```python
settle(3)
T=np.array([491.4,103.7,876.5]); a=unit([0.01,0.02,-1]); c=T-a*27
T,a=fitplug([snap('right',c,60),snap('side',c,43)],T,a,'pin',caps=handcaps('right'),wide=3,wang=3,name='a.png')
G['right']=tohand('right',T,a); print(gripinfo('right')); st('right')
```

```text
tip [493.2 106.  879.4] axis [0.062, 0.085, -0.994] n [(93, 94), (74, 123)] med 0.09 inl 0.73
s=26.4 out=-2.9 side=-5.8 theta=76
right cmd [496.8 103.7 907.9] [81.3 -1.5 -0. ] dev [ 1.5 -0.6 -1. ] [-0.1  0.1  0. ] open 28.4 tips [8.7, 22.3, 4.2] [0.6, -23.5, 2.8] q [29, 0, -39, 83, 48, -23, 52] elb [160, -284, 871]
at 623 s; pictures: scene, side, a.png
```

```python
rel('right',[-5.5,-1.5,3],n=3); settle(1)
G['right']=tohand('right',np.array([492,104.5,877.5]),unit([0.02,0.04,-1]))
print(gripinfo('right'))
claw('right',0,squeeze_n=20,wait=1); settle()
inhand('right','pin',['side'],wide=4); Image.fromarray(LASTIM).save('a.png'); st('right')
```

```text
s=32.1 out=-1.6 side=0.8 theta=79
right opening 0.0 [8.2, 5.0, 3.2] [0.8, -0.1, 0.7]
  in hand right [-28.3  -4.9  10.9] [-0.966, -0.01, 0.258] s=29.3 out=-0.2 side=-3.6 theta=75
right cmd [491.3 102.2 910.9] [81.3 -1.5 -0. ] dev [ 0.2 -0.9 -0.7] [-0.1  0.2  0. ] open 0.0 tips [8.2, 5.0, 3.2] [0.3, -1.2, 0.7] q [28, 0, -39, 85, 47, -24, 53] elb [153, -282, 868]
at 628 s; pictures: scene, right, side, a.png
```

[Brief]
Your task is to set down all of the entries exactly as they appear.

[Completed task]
```python
settle(3)
T=np.array([491.4,103.7,876.5]); a=unit([0.01,0.02,-1]); c=T-a*27
T,a=fitplug([snap('right',c,60),snap('side',c,43)],T,a,'pin',caps=handcaps('right'),wide=3,wang=3,name='a.png')
G['right']=tohand('right',T,a); print(gripinfo('right')); st('right')
```

```text
tip [493.2 106.  879.4] axis [0.062, 0.085, -0.994] n [(93, 94), (74, 123)] med 0.09 inl 0.73
s=26.4 out=-2.9 side=-5.8 theta=76
right cmd [496.8 103.7 907.9] [81.3 -1.5 -0. ] dev [ 1.5 -0.6 -1. ] [-0.1  0.1  0. ] open 28.4 tips [8.7, 22.3, 4.2] [0.6, -23.5, 2.8] q [29, 0, -39, 83, 48, -23, 52] elb [160, -284, 871]
at 623 s; pictures: scene, side, a.png
```

```python
rel('right',[-5.5,-1.5,3],n=3); settle(1)
G['right']=tohand('right',np.array([492,104.5,877.5]),unit([0.02,0.04,-1]))
print(gripinfo('right'))
claw('right',0,squeeze_n=20,wait=1); settle()
inhand('right','pin',['side'],wide=4); Image.fromarray(LASTIM).save('a.png'); st('right')
```

```text
s=32.1 out=-1.6 side=0.8 theta=79
right opening 0.0 [8.2, 5.0, 3.2] [0.8, -0.1, 0.7]
  in hand right [-28.3  -4.9  10.9] [-0.966, -0.01, 0.258] s=29.3 out=-0.2 side=-3.6 theta=75
right cmd [491.3 102.2 910.9] [81.3 -1.5 -0. ] dev [ 0.2 -0.9 -0.7] [-0.1  0.2  0. ] open 0.0 tips [8.2, 5.0, 3.2] [0.3, -1.2, 0.7] q [28, 0, -39, 85, 47, -24, 53] elb [153, -282, 868]
at 628 s; pictures: scene, right, side, a.png
```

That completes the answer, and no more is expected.